We must link the plan for creating military aviation with the plan for developing and strengthening the aircraft industry, and the latter must develop in close connection with civil aviation. And, I have no doubt, we, that is, the Red Army, its leading organs, will succeed in reaching an agreement with the Society of Friends of the Air Fleet on a joint programme in which we shall not impede each other and shall not order each other about, for in this matter comrades, bureaucratisation would be very dangerous. If the War Department were to try and subordinate this work to itself, issuing orders to all its branches, that would inevitably kill the material and ideological interest of the economic organs, the local soviets, the social organisations.

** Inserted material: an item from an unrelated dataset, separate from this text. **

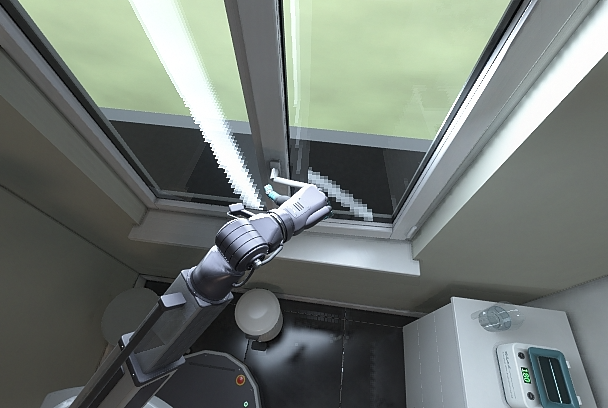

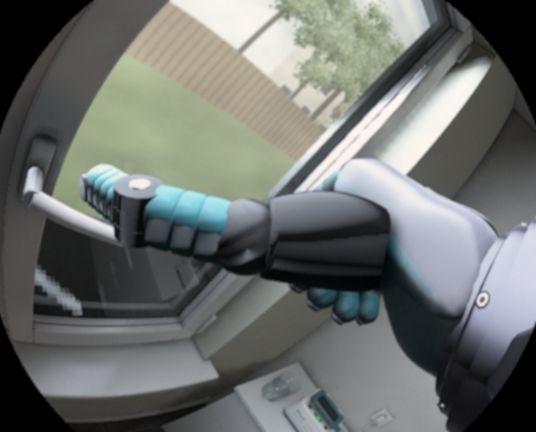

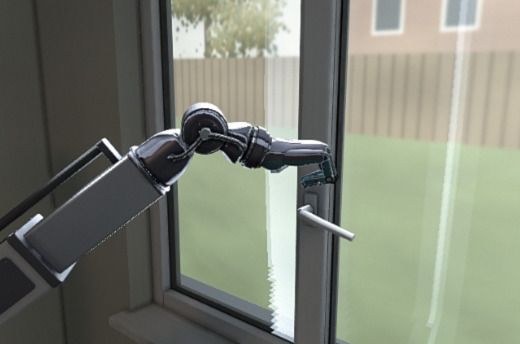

The only possibility here is to reach an agreement which will allow the widest emulation, the widest initiative, to be exercised by the localities, the centre, the economic, departmental and cultural organs and organisations. And agree we can and must. We shall not set ourselves any unrealisable tasks. Our programme must march in step with the process of reviving the country’s economy, perhaps running just a certain distance ahead. It is not in vain that aviation is the tactical vanguard, the aerial cavalry, if you like, of human cultureit is therefore permissible for it to outstrip the heavier instruments of our material culture. But loss of contact must be avoided, through strict attention to the material basis. I do not doubt that those comrades from the localities who are present here at this meeting of the Society of Friends of the Air Fleet will take back with them a certain increased stock of interest, concern and love for this cause of exceptional importance. Our press – we firmly count on this – will provide the public opinion of our country with more and more circumstantial information about the air fleet and about aviation generally. The Society of Friends of the Air Fleet will spread its network as widely as possible. This network must not be absolutely centralised. The separate national republics can and doubtless will have their own independent societies, which will come to an agreement with us. In this sphere, comrades, emulation is the great creative principle, and bureaucratic centralisation not at all. And we shall achieve – there can be no doubt of this great and substantial successes.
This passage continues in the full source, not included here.